Johannesburg - The Competition Tribunal of South Africa has agreed to indefinitely postpone a hearing regarding a R7bn merger between Vodacom [JSE:VOD] and Neotel.

This comes after Vodacom released a market update earlier on Monday, saying the company is exploring a “revised transaction structure” regarding the Neotel deal.

Vodacom in its statement said the revised transaction discussions “will directly impact the extent of the approval being sought from the Competition Tribunal and the scope of the Competition Tribunal hearing”.

The Competition Tribunal then on Monday morning announced a delay in the meeting, which was expected to hear challenges from intervening parties such as Telkom [JSE:TKG], Cell C and MTN [JSE:MTN]. The Independent Communications Authority of South Africa and economic development and telecommunications ministers were also set to attend.

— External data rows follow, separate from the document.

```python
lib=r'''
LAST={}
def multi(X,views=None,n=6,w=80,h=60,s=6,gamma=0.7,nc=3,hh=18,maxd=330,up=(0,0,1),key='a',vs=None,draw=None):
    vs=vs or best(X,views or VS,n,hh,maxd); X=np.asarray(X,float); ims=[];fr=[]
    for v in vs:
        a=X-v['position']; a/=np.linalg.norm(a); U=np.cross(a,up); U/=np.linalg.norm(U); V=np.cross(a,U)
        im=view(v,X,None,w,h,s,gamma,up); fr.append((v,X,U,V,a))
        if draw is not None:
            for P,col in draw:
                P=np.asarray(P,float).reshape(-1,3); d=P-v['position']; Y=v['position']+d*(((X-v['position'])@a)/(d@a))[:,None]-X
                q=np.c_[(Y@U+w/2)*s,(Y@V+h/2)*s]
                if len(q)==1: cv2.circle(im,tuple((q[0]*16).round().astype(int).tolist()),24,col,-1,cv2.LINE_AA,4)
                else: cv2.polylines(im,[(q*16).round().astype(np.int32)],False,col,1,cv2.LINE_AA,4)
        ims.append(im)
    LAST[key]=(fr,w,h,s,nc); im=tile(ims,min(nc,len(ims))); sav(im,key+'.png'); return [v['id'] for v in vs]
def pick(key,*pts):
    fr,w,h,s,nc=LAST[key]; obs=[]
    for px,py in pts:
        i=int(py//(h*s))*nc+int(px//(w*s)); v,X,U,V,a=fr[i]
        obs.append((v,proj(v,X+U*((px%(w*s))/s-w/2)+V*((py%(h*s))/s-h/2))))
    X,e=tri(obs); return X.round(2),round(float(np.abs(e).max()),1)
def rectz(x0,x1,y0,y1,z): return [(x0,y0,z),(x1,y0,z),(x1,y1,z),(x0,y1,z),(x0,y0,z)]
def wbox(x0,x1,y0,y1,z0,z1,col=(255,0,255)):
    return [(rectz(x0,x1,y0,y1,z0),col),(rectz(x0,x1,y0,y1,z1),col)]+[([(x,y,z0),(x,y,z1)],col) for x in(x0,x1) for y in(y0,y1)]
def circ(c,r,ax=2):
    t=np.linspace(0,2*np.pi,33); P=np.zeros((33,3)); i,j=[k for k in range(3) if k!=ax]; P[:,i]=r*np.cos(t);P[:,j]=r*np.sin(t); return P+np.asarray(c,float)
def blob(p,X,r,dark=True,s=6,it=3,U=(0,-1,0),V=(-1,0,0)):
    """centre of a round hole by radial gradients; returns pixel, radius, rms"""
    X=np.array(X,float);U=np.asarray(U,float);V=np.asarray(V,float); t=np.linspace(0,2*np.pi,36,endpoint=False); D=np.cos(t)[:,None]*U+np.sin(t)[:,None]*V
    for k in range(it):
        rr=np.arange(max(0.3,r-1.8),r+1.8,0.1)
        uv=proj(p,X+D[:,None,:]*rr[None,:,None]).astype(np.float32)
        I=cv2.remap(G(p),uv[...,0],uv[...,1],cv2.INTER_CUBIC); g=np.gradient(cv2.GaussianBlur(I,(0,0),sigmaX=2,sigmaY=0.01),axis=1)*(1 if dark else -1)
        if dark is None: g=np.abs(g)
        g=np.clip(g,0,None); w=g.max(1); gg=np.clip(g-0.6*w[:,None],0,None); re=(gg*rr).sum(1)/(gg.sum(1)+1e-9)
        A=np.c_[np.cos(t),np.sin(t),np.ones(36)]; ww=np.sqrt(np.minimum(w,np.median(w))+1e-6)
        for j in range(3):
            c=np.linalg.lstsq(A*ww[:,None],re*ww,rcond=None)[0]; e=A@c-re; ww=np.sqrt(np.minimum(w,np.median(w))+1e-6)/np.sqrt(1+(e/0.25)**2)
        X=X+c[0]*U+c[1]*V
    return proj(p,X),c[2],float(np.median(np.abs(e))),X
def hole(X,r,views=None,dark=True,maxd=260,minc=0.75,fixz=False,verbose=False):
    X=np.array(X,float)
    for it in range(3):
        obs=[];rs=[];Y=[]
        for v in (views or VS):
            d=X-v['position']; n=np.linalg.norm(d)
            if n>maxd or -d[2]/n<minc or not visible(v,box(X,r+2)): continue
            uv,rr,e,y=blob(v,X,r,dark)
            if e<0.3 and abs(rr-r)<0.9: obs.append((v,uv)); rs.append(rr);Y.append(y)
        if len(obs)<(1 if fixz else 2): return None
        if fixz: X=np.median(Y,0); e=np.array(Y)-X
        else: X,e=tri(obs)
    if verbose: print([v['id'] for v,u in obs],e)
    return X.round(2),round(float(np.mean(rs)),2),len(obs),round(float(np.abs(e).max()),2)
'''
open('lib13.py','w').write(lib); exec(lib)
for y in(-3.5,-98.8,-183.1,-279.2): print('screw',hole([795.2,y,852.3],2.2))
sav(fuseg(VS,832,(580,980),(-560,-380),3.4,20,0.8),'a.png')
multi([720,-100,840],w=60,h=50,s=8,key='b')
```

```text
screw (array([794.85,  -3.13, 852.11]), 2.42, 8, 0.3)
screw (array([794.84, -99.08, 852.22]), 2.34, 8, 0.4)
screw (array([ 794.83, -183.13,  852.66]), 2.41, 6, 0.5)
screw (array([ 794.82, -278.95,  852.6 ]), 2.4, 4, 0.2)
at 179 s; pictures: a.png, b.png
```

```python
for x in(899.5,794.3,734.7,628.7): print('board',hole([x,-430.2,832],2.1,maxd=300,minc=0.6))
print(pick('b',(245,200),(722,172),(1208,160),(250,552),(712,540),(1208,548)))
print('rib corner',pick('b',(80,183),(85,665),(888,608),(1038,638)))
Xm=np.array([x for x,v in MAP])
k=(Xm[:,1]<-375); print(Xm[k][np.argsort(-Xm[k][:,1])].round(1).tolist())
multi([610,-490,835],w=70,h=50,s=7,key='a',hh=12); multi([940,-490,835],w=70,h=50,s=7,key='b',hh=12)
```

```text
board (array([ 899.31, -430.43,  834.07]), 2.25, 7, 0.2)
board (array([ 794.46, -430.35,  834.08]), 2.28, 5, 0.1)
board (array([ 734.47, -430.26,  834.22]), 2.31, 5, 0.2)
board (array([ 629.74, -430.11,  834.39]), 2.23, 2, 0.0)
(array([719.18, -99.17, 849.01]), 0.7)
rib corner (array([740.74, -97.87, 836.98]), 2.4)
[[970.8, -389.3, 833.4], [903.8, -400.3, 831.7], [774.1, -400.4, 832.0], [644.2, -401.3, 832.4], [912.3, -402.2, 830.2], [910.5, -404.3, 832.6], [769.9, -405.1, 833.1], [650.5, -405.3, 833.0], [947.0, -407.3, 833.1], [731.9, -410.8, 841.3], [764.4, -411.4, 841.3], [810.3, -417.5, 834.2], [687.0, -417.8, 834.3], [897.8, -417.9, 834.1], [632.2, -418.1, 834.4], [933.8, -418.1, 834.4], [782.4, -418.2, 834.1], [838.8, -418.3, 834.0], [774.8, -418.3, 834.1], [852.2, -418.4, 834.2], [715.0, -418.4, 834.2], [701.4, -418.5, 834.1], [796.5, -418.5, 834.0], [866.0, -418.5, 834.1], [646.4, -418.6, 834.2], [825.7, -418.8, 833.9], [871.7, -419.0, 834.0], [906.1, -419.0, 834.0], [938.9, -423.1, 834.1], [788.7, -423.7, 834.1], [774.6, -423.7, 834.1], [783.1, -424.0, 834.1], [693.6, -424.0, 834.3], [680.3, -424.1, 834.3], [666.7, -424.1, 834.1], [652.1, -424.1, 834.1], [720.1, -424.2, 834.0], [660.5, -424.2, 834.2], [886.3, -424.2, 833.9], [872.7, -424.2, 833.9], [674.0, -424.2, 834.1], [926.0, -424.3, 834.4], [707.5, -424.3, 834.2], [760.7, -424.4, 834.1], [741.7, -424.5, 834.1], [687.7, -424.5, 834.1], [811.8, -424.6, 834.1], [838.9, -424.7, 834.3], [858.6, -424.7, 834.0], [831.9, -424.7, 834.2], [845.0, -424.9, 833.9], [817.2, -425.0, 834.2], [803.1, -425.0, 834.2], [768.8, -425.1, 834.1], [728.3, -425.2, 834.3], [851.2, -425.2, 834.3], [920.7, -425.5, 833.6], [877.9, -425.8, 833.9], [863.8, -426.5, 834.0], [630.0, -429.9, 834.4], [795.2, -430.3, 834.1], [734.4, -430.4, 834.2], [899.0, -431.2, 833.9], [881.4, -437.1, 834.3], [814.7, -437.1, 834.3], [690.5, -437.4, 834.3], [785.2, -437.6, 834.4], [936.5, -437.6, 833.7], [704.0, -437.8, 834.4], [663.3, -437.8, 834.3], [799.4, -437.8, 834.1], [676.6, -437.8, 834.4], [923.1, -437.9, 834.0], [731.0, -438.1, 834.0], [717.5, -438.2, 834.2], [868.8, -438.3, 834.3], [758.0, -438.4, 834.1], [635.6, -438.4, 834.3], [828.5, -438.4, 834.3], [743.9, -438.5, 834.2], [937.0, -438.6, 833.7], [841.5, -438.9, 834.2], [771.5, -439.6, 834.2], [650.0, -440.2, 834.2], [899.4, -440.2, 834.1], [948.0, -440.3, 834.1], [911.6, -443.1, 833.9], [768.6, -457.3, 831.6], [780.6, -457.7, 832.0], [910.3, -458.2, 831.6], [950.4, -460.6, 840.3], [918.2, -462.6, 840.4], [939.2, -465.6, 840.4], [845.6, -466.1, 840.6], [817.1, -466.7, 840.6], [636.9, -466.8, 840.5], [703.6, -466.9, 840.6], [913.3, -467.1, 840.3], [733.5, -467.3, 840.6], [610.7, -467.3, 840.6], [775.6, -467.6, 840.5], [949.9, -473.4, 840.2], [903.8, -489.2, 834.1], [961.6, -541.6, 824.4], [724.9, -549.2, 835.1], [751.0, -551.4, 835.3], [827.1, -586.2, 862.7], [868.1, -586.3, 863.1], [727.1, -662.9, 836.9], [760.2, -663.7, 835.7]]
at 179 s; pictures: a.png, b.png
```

But now the hearing is off.

“Vodacom and Neotel have until December 7 to inform the tribunal and intervening parties, which include Telkom, MTN, Cell C and Dimension Data, whether the transaction will be cancelled or be continued in an amended form. A pre-hearing will then be heard on December 10 to determine how to proceed,” said the Competition Tribunal in a statement.

“If it is decided the merger will continue in an amended form, then new negotiations will be required to decide whether the hearing can continue as part of the present process. The merging parties did not want to give further information about the negotiations because of their commercially sensitive nature,” said the tribunal.

Vodacom, at the time of writing, had not responded to Fin24's request for comment.

The move by Vodacom to push for a revised transaction structure comes after Neotel placed its chief executive officer Sunil Joshi and chief financial officer Steven Whiley on special leave in July amid an investigation into bribery.

At the time, The Mail & Guardian reported that Neotel stands accused of making illicit payments of R91m in fees to a ‘letterbox company’ company called ‘Homix’ to win a R1.8bn telecoms services contract from transport parastatal Transnet.

Vodacom is majority owned by the UK’s Vodafone, which is listed on the London Stock Exchange (LSE). The LSE has strict requirements, with the likes of its Bribery Act which seeks to tackle bribery regardless of whether it took place in the UK.